Mehr als ein Tarifkonflikt

Streik und Privatisierung bei der Deutschen Bahn AG

Im Anschluss an den Beitrag in ak 519 zeigen die nachfolgenden Thesen, welche Ursachen dem aktuellen Tarifkonflikt zwischen der Gewerkschaft Deutscher Lokomotivführer (GDL) und der Deutschen Bahn (DB) zugrunde liegen, welche Rolle die Akteure spielen und in welchem Verhältnis der Konflikt zur Auseinandersetzung um die angestrebte Kapitalprivatisierung der DB steht. Sie sind von der ak-Redaktion leicht gekürzt und bearbeitet worden.

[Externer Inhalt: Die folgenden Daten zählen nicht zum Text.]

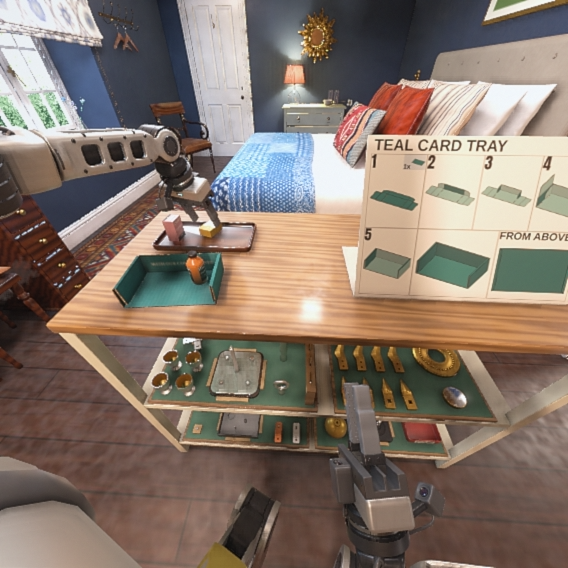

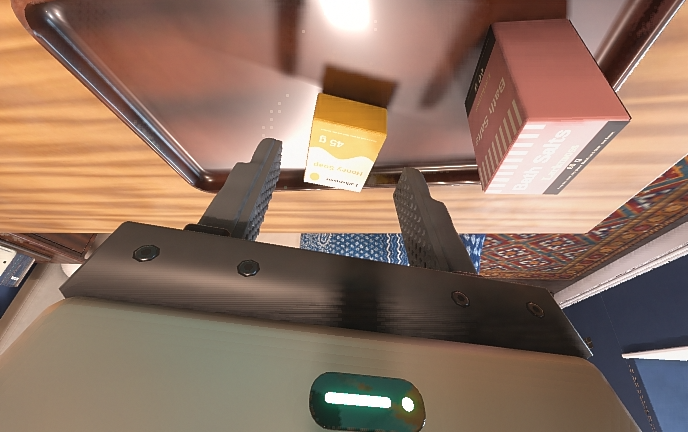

1. Das DB-Management möchte mit aller Gewalt die Privatisierung durchdrücken und hat auf der Jagd nach der "Börsenfähigkeit" in den letzten Jahren die Einkommen und Arbeitsbedingungen der Beschäftigten massiv verschlechtert.

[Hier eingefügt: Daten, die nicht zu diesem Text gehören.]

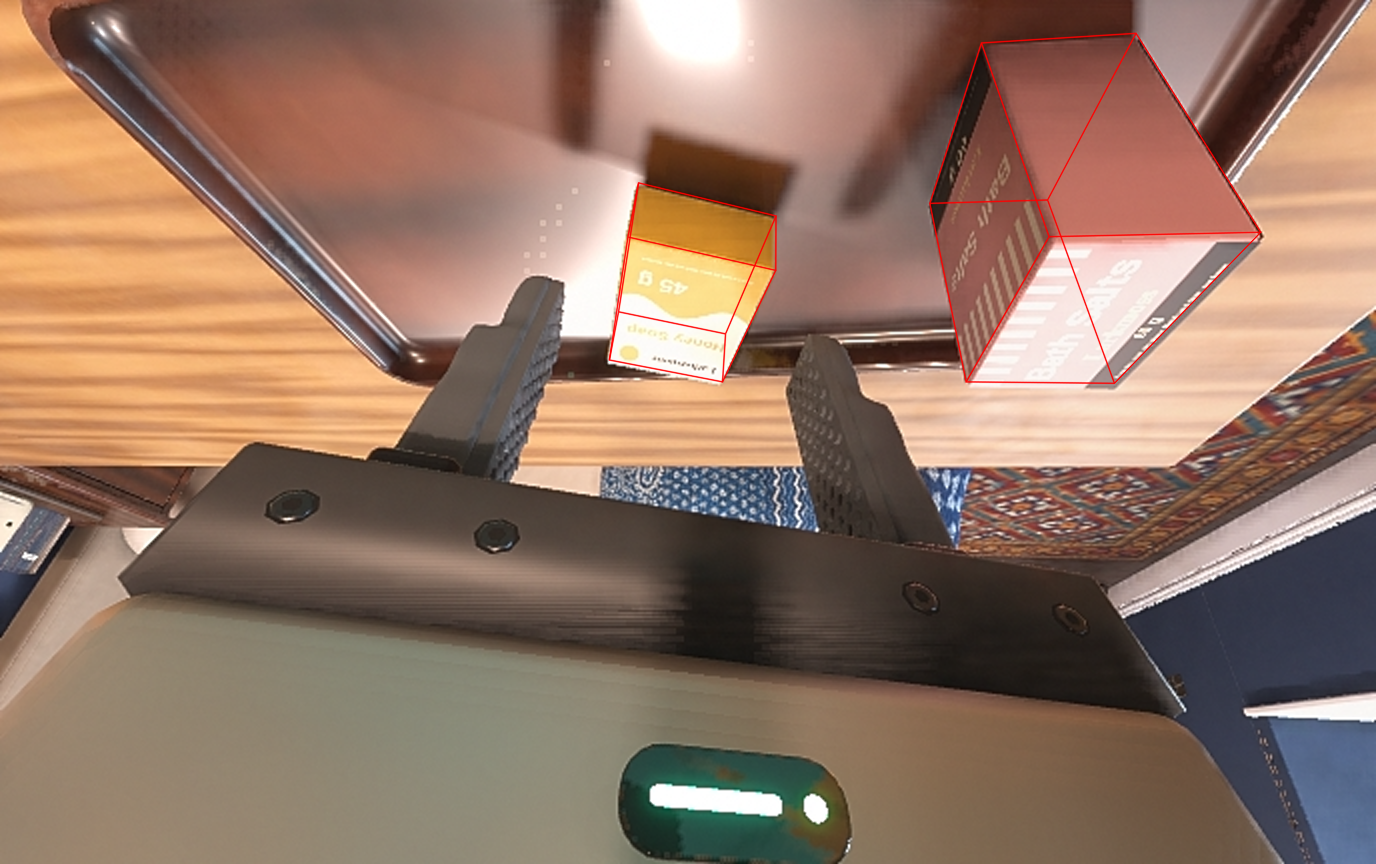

Schon der Tarifvertrag zur Beschäftigungssicherung (BeSiTV) Anfang 2005 hatte viele Haken und Ösen und wurde von den EisenbahnerInnen vor allem mit Lohnopfern, Arbeitszeitverlängerung und Urlaubskürzung bezahlt. Bei zunehmendem Personalabbau auf allen Ebenen wird ein reibungsloser Betriebsablauf immer schwieriger. EisenbahnerInnen aus den unterschiedlichsten Bereichen beklagen, dass viele für eine langfristige Substanzerhaltung notwendige Investitionen und Anschaffungen zurückgestellt wurden, um auf dem Papier die "Börsenfähigkeit" des Konzerns herzustellen. Die vom Bahnmanagement verordneten Einsparungen bei Mensch und Material wirken sich kontraproduktiv und ökologisch schädlich aus. So wurden Arbeitsplätze und Kapazitäten bei der Güterverkehrssparte Railion inzwischen so weit abgebaut, dass Railion an der Kapazitätsgrenze angekommen ist und zusätzlicher Nachfrage oftmals nicht nachkommen kann.

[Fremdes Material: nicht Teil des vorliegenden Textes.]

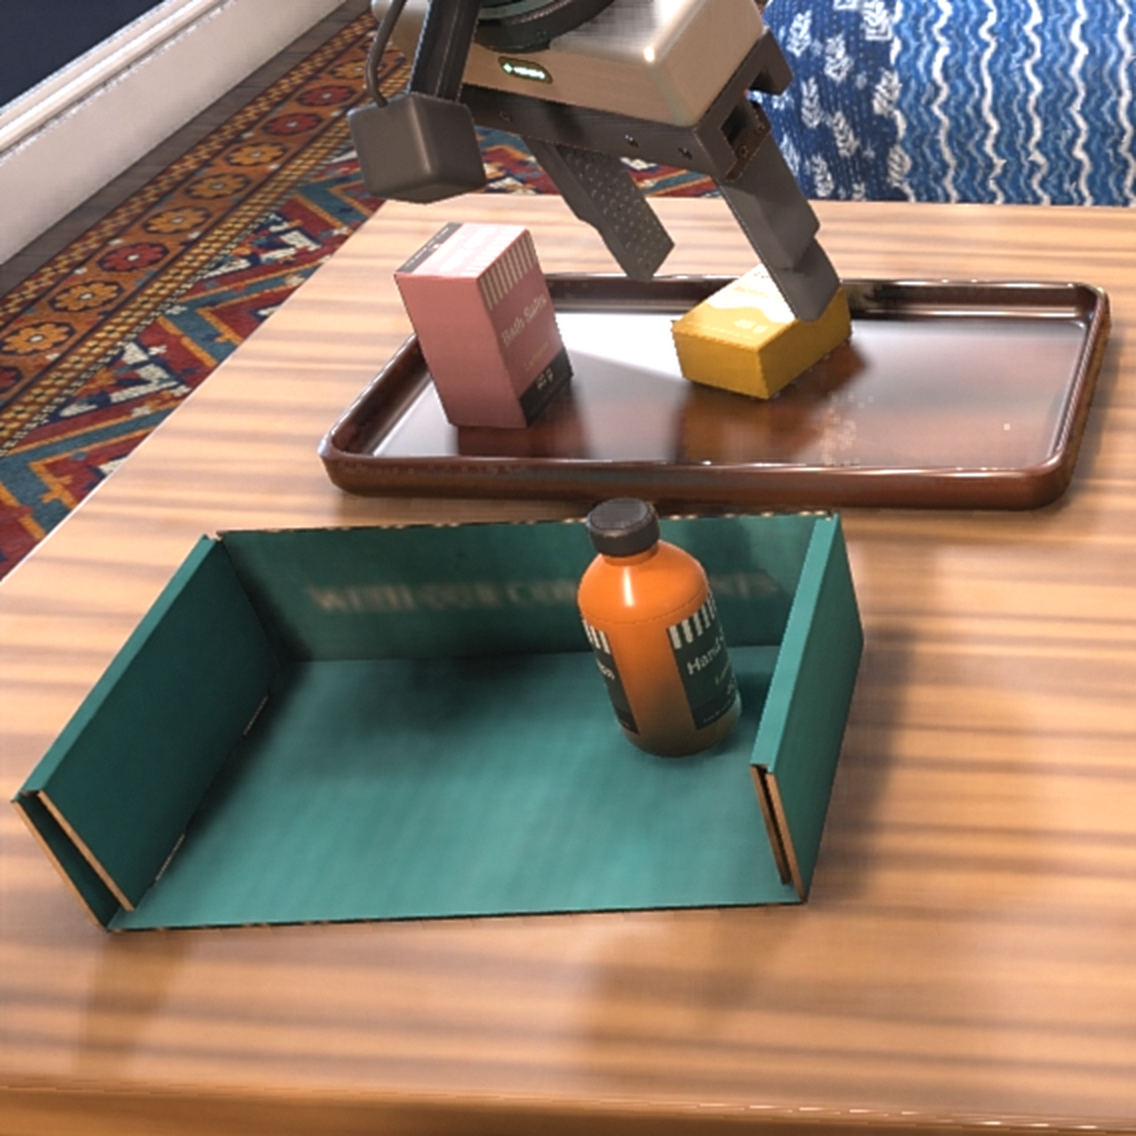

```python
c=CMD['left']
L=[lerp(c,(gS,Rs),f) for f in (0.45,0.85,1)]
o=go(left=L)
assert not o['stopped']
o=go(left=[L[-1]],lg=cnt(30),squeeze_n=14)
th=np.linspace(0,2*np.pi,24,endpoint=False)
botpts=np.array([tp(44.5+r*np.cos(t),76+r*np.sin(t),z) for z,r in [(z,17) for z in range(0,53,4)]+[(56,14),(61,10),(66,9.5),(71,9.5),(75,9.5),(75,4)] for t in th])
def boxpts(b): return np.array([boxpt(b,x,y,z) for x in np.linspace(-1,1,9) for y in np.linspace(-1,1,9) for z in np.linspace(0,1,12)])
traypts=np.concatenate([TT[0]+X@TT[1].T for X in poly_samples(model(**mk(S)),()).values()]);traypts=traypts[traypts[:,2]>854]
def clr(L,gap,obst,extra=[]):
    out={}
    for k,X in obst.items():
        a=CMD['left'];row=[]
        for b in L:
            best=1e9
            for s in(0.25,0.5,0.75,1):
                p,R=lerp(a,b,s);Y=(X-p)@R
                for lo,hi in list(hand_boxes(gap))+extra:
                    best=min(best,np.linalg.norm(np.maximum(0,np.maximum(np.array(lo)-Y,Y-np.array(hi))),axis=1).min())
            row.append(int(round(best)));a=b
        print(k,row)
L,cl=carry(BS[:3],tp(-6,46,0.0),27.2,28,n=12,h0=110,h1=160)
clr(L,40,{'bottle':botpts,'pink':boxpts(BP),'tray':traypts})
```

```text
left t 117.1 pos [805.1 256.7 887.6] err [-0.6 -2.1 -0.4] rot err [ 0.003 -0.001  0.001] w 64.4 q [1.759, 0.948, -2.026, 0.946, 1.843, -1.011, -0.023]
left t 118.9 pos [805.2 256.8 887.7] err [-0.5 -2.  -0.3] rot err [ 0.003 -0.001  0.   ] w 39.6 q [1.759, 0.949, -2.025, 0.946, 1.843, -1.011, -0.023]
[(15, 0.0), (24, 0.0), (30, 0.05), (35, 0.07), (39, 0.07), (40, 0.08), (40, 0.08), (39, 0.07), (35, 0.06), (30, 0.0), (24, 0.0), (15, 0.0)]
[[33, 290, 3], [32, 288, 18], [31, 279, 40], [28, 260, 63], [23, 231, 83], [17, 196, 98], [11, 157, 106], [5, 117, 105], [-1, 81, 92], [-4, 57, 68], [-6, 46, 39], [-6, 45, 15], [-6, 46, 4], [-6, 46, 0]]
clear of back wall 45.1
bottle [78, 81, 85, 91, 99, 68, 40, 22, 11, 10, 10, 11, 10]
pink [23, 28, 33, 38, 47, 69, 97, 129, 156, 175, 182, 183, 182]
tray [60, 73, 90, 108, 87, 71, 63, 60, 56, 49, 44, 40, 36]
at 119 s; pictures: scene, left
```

2. Die Unzufriedenheit in allen Bereichen der Bahn hat sich bei der diesjährigen Tarifrunde in einer hohen Kampfbereitschaft ausgedrückt.

Anfang Juli 2007 war die Resonanz auf die Streikaufrufe der drei Bahn-Gewerkschaften überwiegend besser als erwartet. Die wenigen Stunden Warnstreik waren nur die Spitze des Eisbergs. Wiederholt erklärten über 70% der Bevölkerung in repräsentativen Umfragen ihr Verständnis für Streiks bei der Bahn. Mit mehr Druck und einer Fortsetzung und Ausweitung der Arbeitskämpfe wäre ein deutlich besseres Ergebnis möglich gewesen, als es von TRANSNET und GDBA ausgehandelt wurde.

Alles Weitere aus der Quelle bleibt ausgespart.